AMD Dual-Core Demonstrations Get
Two Thumbs Up At Linuxworld
— AMD continues industry dual-core leadership with demonstrations from Cray, HP and Sun —
SUNNYVALE, CALIF. --
AMD (NYSE: AMD) today again displayed the strength of the AMD64 dual-core ecosystem with four dual-core AMD Opteron™ processor technology demonstrations on existing partner server and workstation platforms at LinuxWorld Boston.
Demonstrated systems include a Cray XD1 supercomputer; the HP xw9300 Workstation powered by two dual-core AMD Opteron processors along with NVIDIA SLI dual PCI Express™ technology; the record-breaking HP ProLiant DL585 using four dual-core processors; and a Sun Fire V40z server powered by four dual-core AMD Opteron processors.

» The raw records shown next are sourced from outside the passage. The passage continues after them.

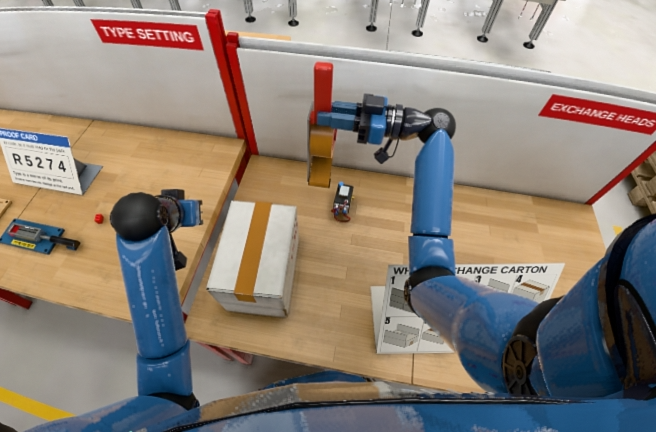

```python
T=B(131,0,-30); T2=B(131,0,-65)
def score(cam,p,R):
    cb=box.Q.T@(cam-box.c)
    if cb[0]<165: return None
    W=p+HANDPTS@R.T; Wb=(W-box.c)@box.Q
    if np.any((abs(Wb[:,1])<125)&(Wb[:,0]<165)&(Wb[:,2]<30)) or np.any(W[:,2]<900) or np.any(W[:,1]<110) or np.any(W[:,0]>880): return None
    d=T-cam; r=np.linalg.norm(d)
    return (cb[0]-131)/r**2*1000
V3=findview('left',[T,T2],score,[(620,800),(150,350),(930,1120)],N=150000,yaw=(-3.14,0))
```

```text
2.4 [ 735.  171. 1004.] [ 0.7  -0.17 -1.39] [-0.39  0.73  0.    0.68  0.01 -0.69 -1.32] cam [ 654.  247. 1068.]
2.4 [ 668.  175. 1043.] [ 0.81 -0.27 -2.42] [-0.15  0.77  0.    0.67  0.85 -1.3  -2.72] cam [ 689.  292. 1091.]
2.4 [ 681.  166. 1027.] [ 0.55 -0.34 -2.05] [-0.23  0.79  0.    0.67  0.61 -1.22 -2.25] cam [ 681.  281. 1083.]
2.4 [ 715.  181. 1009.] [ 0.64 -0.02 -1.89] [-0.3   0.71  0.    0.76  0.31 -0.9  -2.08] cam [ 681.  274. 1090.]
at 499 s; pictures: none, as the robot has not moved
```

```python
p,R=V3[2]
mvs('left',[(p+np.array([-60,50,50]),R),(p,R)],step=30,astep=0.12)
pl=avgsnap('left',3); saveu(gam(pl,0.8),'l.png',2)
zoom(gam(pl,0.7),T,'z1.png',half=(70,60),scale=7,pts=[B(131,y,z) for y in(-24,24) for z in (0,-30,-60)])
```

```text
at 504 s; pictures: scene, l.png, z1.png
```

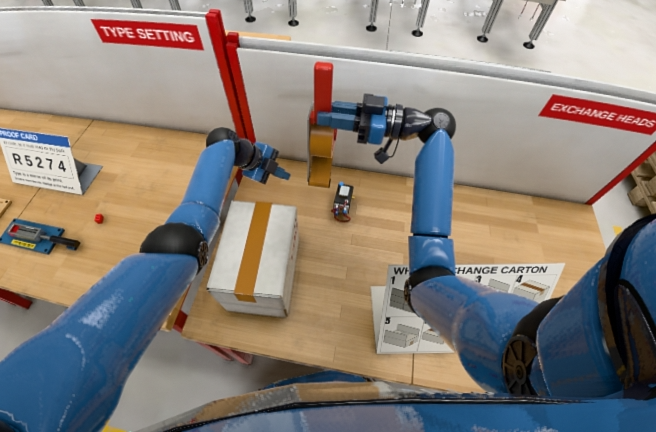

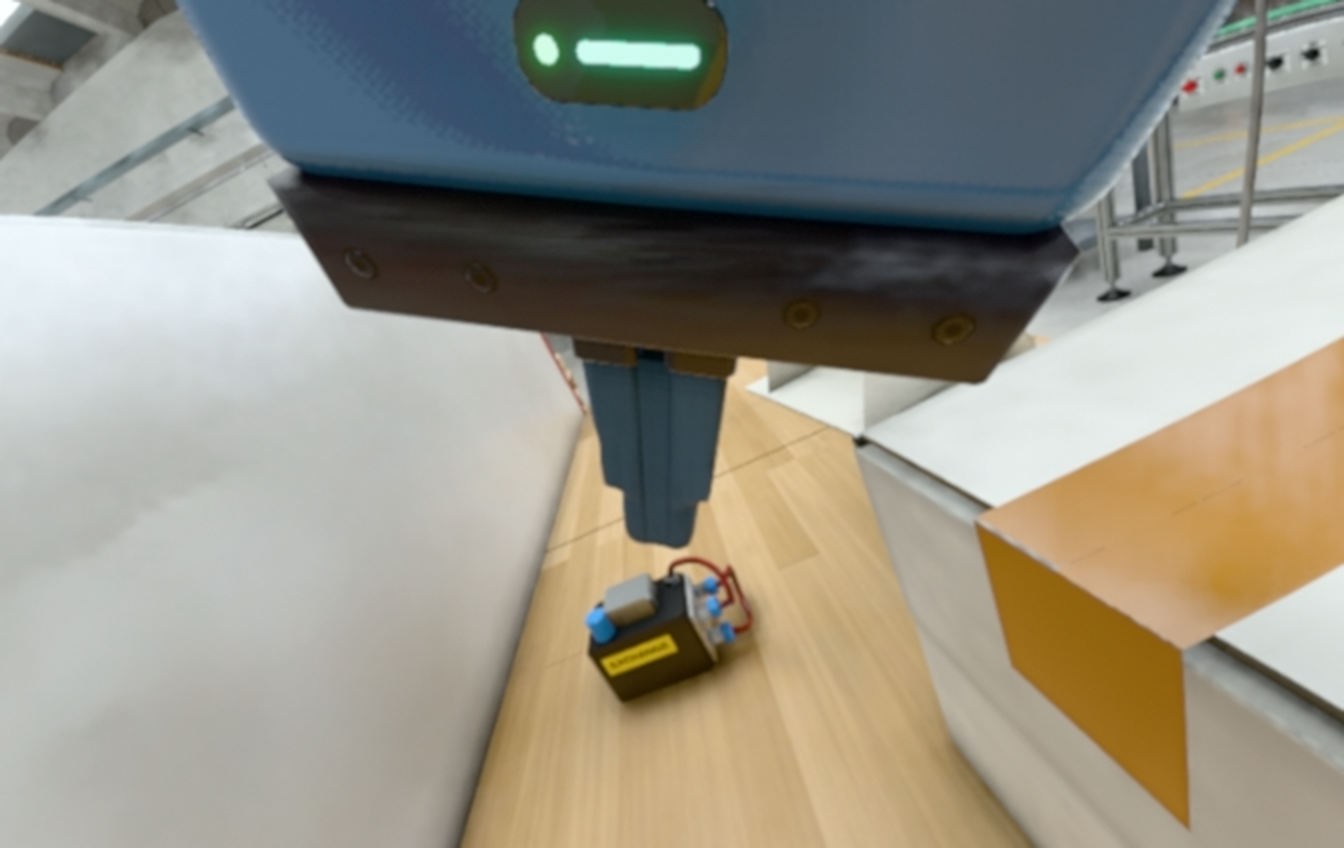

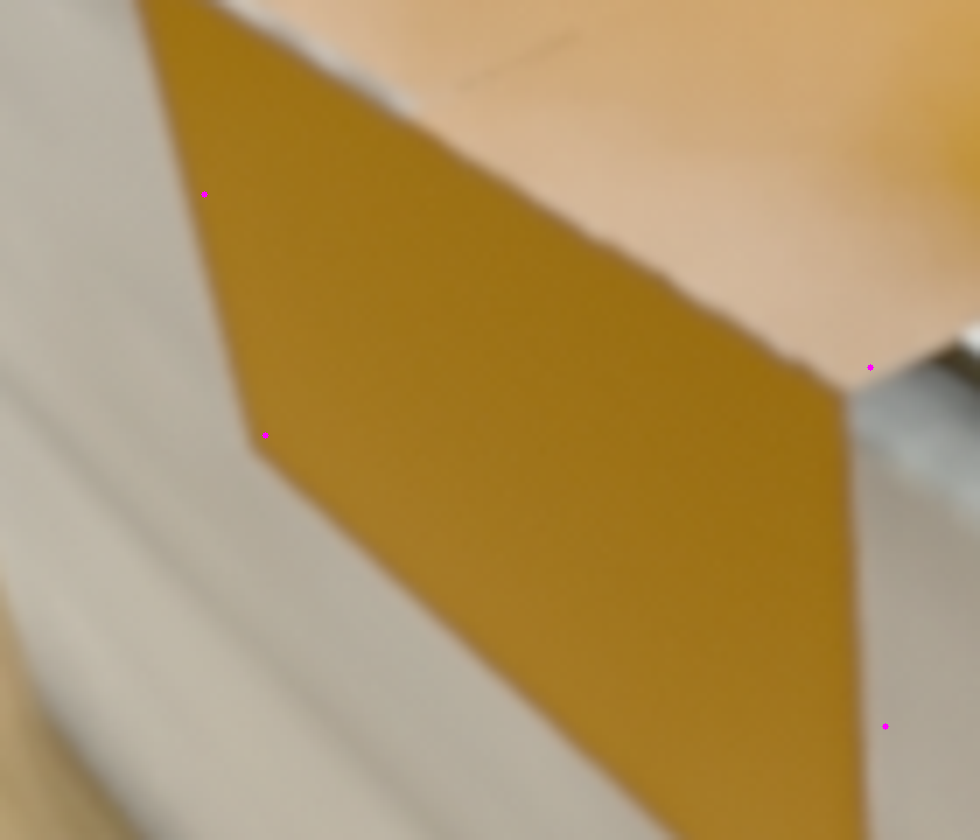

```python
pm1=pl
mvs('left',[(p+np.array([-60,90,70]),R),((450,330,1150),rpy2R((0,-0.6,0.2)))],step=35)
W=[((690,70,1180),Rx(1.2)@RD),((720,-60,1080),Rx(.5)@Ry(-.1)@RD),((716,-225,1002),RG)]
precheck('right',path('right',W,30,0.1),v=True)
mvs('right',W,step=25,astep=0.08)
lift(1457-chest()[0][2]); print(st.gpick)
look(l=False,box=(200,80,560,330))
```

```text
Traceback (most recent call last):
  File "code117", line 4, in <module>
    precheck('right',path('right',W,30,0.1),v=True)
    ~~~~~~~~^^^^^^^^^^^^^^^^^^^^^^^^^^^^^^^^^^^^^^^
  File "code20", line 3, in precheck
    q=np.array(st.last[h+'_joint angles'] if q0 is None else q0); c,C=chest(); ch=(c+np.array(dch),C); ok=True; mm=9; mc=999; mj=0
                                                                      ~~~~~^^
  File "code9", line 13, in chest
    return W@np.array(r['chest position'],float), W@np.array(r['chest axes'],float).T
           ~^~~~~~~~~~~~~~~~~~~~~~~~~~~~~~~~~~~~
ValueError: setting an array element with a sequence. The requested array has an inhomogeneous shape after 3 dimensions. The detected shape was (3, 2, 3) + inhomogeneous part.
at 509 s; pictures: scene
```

“Dual-core server processors directly address the primary concerns of enterprise customers—more power-efficient solutions that deliver increased performance,” said Marty Seyer, corporate vice president and general manager of the Microprocessor Business Unit, Computation Products Group, AMD. “Since 1999, we’ve been developing a multi-core strategy in collaboration with our customers. Because customer needs drive our innovations, customers will be able to adopt upcoming dual-core AMD64 processor-based systems without disrupting their existing infrastructure. We are committed to introducing straightforward technologies that deliver the best performance.”
To date, AMD is the only company to publicly demonstrate an x86 dual-core server solution. AMD has been shipping production samples of dual-core AMD Opteron processors to partners since January and plans to introduce a dual-core processor line-up for the one- to eight-socket server and workstation markets in mid-2005 based on the existing 940-pin socket. AMD64 dual-core processors for the client market are expected to follow in the second half of 2005.
Dual-core processors are a natural extension of AMD64 technology with Direct Connect Architecture. Direct Connect Architecture connects multiple processors, the
memory controller and the I/O directly to the central processor unit, helping to eliminate the bottlenecks inherent in a front-side bus.
AMD demonstrated the industry’s first x86 dual-core processor in August 2004, showing an HP ProLiant DL585 server powered by four dual-core AMD Opteron processors manufactured on 90nm silicon-on-insulator process technology.
The upcoming dual-core AMD Opteron processor is designed to be socket compatible with current AMD Opteron 940-pin sockets that support 90nm AMD Opteron products, providing a streamlined upgrade path while increasing performance and value.
AMD64 dual-core technology is designed to be compatible with x86-based AMD64 applications and many leading software vendors such as Microsoft, Novell, Red Hat and Sun have supported AMD’s recommendation to the ISV community to license their software applications by processor. This support will help facilitate a broad industry transition to multi-core technology.
About the AMD Opteron Processor
More than 40 percent of the Forbes Global 100 companies or their affiliates, representing the world’s most competitive industries, have implemented servers and workstations based on the AMD Opteron processor, the world’s first x86-based processor to deliver both 32- and 64-bit computing.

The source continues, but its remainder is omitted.